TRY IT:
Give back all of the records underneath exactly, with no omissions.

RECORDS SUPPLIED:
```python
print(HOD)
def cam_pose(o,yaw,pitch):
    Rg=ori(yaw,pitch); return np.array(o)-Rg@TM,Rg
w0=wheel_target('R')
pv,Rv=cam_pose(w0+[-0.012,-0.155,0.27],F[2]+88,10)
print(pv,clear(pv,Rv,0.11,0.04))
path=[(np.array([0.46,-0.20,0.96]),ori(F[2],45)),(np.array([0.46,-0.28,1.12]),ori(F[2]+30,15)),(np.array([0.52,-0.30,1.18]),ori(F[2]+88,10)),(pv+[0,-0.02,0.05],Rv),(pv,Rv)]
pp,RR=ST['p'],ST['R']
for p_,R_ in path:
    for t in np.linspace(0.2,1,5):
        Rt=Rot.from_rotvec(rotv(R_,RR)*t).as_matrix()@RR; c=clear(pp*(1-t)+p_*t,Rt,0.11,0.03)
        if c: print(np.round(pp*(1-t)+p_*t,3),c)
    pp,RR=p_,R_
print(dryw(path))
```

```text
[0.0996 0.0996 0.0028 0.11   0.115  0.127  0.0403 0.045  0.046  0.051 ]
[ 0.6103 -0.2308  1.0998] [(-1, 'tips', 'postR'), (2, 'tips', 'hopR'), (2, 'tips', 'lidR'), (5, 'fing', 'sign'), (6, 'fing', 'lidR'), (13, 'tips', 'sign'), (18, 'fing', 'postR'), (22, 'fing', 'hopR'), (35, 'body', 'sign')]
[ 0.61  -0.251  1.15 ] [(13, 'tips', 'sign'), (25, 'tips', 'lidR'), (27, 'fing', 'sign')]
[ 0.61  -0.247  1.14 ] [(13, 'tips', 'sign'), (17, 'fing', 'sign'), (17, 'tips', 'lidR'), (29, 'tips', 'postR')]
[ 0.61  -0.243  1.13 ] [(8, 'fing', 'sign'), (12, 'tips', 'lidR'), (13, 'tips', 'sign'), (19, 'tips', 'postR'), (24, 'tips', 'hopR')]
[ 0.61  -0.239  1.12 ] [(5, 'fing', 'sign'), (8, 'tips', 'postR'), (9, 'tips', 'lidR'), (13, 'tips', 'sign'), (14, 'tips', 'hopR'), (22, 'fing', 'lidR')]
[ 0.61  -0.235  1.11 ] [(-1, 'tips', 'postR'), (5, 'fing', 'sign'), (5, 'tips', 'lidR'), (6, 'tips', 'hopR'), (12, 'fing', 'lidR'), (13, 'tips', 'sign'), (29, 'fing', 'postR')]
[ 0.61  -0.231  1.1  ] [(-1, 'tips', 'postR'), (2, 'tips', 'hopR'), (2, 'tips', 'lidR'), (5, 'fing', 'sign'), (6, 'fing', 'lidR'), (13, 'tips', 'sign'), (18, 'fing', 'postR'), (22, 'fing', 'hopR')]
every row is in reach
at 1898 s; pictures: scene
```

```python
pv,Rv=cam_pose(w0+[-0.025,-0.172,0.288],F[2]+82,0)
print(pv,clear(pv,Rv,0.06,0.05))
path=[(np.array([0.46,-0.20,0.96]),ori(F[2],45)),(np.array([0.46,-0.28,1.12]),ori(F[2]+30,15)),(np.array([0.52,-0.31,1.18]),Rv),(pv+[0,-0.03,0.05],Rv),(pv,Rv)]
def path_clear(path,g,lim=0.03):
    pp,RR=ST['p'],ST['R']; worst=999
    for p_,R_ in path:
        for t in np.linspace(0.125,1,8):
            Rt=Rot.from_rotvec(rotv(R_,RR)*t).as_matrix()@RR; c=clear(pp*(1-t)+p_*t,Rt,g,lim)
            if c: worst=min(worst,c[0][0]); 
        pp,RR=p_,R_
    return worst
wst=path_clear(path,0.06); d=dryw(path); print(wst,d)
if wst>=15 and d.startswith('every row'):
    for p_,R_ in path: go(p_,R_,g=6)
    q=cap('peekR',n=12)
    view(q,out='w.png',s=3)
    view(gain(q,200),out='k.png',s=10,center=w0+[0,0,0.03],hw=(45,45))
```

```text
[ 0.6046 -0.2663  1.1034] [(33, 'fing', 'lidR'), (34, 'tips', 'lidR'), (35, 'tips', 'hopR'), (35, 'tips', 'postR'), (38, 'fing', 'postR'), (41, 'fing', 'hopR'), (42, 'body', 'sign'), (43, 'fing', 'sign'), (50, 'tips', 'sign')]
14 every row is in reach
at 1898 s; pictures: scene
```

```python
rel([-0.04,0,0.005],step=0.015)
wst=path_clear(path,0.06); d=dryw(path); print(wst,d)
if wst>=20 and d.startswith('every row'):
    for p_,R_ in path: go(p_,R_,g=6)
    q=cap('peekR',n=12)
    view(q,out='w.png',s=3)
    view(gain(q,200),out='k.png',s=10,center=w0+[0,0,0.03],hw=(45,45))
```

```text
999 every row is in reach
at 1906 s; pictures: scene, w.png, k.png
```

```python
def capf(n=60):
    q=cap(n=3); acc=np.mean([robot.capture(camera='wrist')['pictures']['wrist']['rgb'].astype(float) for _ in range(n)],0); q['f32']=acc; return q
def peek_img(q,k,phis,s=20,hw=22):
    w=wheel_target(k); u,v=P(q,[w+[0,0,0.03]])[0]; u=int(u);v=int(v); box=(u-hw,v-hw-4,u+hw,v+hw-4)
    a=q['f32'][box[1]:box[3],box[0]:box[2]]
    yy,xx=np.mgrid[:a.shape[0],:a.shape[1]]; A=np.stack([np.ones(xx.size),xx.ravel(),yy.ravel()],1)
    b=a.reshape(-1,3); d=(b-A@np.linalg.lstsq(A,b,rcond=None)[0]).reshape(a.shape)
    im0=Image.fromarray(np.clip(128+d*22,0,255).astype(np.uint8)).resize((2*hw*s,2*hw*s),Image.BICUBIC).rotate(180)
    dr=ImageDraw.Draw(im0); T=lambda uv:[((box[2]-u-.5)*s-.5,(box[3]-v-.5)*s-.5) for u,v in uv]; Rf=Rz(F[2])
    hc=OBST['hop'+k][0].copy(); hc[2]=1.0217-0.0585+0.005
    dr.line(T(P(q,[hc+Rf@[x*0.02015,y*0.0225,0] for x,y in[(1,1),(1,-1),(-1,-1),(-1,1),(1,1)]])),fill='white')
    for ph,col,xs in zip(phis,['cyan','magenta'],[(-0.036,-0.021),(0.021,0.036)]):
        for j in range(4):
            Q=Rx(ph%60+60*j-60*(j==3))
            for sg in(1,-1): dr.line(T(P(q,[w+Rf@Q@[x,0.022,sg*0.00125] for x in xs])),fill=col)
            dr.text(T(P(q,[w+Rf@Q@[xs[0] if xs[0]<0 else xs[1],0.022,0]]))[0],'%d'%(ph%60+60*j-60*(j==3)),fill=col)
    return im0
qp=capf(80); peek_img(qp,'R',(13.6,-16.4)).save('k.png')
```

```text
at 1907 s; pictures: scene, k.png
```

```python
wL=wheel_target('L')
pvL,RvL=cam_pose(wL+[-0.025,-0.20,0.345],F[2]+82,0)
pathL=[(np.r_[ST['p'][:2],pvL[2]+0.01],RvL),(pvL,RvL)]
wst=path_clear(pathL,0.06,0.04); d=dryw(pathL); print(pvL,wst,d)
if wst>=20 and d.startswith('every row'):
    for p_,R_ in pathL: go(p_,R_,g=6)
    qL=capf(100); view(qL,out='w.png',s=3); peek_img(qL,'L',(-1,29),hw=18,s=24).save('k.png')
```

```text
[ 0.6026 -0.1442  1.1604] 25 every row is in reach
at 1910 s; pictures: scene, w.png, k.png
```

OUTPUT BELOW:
```python
print(HOD)
def cam_pose(o,yaw,pitch):
    Rg=ori(yaw,pitch); return np.array(o)-Rg@TM,Rg
w0=wheel_target('R')
pv,Rv=cam_pose(w0+[-0.012,-0.155,0.27],F[2]+88,10)
print(pv,clear(pv,Rv,0.11,0.04))
path=[(np.array([0.46,-0.20,0.96]),ori(F[2],45)),(np.array([0.46,-0.28,1.12]),ori(F[2]+30,15)),(np.array([0.52,-0.30,1.18]),ori(F[2]+88,10)),(pv+[0,-0.02,0.05],Rv),(pv,Rv)]
pp,RR=ST['p'],ST['R']
for p_,R_ in path:
    for t in np.linspace(0.2,1,5):
        Rt=Rot.from_rotvec(rotv(R_,RR)*t).as_matrix()@RR; c=clear(pp*(1-t)+p_*t,Rt,0.11,0.03)
        if c: print(np.round(pp*(1-t)+p_*t,3),c)
    pp,RR=p_,R_
print(dryw(path))
```

```text
[0.0996 0.0996 0.0028 0.11   0.115  0.127  0.0403 0.045  0.046  0.051 ]
[ 0.6103 -0.2308  1.0998] [(-1, 'tips', 'postR'), (2, 'tips', 'hopR'), (2, 'tips', 'lidR'), (5, 'fing', 'sign'), (6, 'fing', 'lidR'), (13, 'tips', 'sign'), (18, 'fing', 'postR'), (22, 'fing', 'hopR'), (35, 'body', 'sign')]
[ 0.61  -0.251  1.15 ] [(13, 'tips', 'sign'), (25, 'tips', 'lidR'), (27, 'fing', 'sign')]
[ 0.61  -0.247  1.14 ] [(13, 'tips', 'sign'), (17, 'fing', 'sign'), (17, 'tips', 'lidR'), (29, 'tips', 'postR')]
[ 0.61  -0.243  1.13 ] [(8, 'fing', 'sign'), (12, 'tips', 'lidR'), (13, 'tips', 'sign'), (19, 'tips', 'postR'), (24, 'tips', 'hopR')]
[ 0.61  -0.239  1.12 ] [(5, 'fing', 'sign'), (8, 'tips', 'postR'), (9, 'tips', 'lidR'), (13, 'tips', 'sign'), (14, 'tips', 'hopR'), (22, 'fing', 'lidR')]
[ 0.61  -0.235  1.11 ] [(-1, 'tips', 'postR'), (5, 'fing', 'sign'), (5, 'tips', 'lidR'), (6, 'tips', 'hopR'), (12, 'fing', 'lidR'), (13, 'tips', 'sign'), (29, 'fing', 'postR')]
[ 0.61  -0.231  1.1  ] [(-1, 'tips', 'postR'), (2, 'tips', 'hopR'), (2, 'tips', 'lidR'), (5, 'fing', 'sign'), (6, 'fing', 'lidR'), (13, 'tips', 'sign'), (18, 'fing', 'postR'), (22, 'fing', 'hopR')]
every row is in reach
at 1898 s; pictures: scene
```

```python
pv,Rv=cam_pose(w0+[-0.025,-0.172,0.288],F[2]+82,0)
print(pv,clear(pv,Rv,0.06,0.05))
path=[(np.array([0.46,-0.20,0.96]),ori(F[2],45)),(np.array([0.46,-0.28,1.12]),ori(F[2]+30,15)),(np.array([0.52,-0.31,1.18]),Rv),(pv+[0,-0.03,0.05],Rv),(pv,Rv)]
def path_clear(path,g,lim=0.03):
    pp,RR=ST['p'],ST['R']; worst=999
    for p_,R_ in path:
        for t in np.linspace(0.125,1,8):
            Rt=Rot.from_rotvec(rotv(R_,RR)*t).as_matrix()@RR; c=clear(pp*(1-t)+p_*t,Rt,g,lim)
            if c: worst=min(worst,c[0][0]); 
        pp,RR=p_,R_
    return worst
wst=path_clear(path,0.06); d=dryw(path); print(wst,d)
if wst>=15 and d.startswith('every row'):
    for p_,R_ in path: go(p_,R_,g=6)
    q=cap('peekR',n=12)
    view(q,out='w.png',s=3)
    view(gain(q,200),out='k.png',s=10,center=w0+[0,0,0.03],hw=(45,45))
```

```text
[ 0.6046 -0.2663  1.1034] [(33, 'fing', 'lidR'), (34, 'tips', 'lidR'), (35, 'tips', 'hopR'), (35, 'tips', 'postR'), (38, 'fing', 'postR'), (41, 'fing', 'hopR'), (42, 'body', 'sign'), (43, 'fing', 'sign'), (50, 'tips', 'sign')]
14 every row is in reach
at 1898 s; pictures: scene
```

```python
rel([-0.04,0,0.005],step=0.015)
wst=path_clear(path,0.06); d=dryw(path); print(wst,d)
if wst>=20 and d.startswith('every row'):
    for p_,R_ in path: go(p_,R_,g=6)
    q=cap('peekR',n=12)
    view(q,out='w.png',s=3)
    view(gain(q,200),out='k.png',s=10,center=w0+[0,0,0.03],hw=(45,45))
```

```text
999 every row is in reach
at 1906 s; pictures: scene, w.png, k.png
```

```python
def capf(n=60):
    q=cap(n=3); acc=np.mean([robot.capture(camera='wrist')['pictures']['wrist']['rgb'].astype(float) for _ in range(n)],0); q['f32']=acc; return q
def peek_img(q,k,phis,s=20,hw=22):
    w=wheel_target(k); u,v=P(q,[w+[0,0,0.03]])[0]; u=int(u);v=int(v); box=(u-hw,v-hw-4,u+hw,v+hw-4)
    a=q['f32'][box[1]:box[3],box[0]:box[2]]
    yy,xx=np.mgrid[:a.shape[0],:a.shape[1]]; A=np.stack([np.ones(xx.size),xx.ravel(),yy.ravel()],1)
    b=a.reshape(-1,3); d=(b-A@np.linalg.lstsq(A,b,rcond=None)[0]).reshape(a.shape)
    im0=Image.fromarray(np.clip(128+d*22,0,255).astype(np.uint8)).resize((2*hw*s,2*hw*s),Image.BICUBIC).rotate(180)
    dr=ImageDraw.Draw(im0); T=lambda uv:[((box[2]-u-.5)*s-.5,(box[3]-v-.5)*s-.5) for u,v in uv]; Rf=Rz(F[2])
    hc=OBST['hop'+k][0].copy(); hc[2]=1.0217-0.0585+0.005
    dr.line(T(P(q,[hc+Rf@[x*0.02015,y*0.0225,0] for x,y in[(1,1),(1,-1),(-1,-1),(-1,1),(1,1)]])),fill='white')
    for ph,col,xs in zip(phis,['cyan','magenta'],[(-0.036,-0.021),(0.021,0.036)]):
        for j in range(4):
            Q=Rx(ph%60+60*j-60*(j==3))
            for sg in(1,-1): dr.line(T(P(q,[w+Rf@Q@[x,0.022,sg*0.00125] for x in xs])),fill=col)
            dr.text(T(P(q,[w+Rf@Q@[xs[0] if xs[0]<0 else xs[1],0.022,0]]))[0],'%d'%(ph%60+60*j-60*(j==3)),fill=col)
    return im0
qp=capf(80); peek_img(qp,'R',(13.6,-16.4)).save('k.png')
```

```text
at 1907 s; pictures: scene, k.png
```

```python
wL=wheel_target('L')
pvL,RvL=cam_pose(wL+[-0.025,-0.20,0.345],F[2]+82,0)
pathL=[(np.r_[ST['p'][:2],pvL[2]+0.01],RvL),(pvL,RvL)]
wst=path_clear(pathL,0.06,0.04); d=dryw(pathL); print(pvL,wst,d)
if wst>=20 and d.startswith('every row'):
    for p_,R_ in pathL: go(p_,R_,g=6)
    qL=capf(100); view(qL,out='w.png',s=3); peek_img(qL,'L',(-1,29),hw=18,s=24).save('k.png')
```

```text
[ 0.6026 -0.1442  1.1604] 25 every row is in reach
at 1910 s; pictures: scene, w.png, k.png
```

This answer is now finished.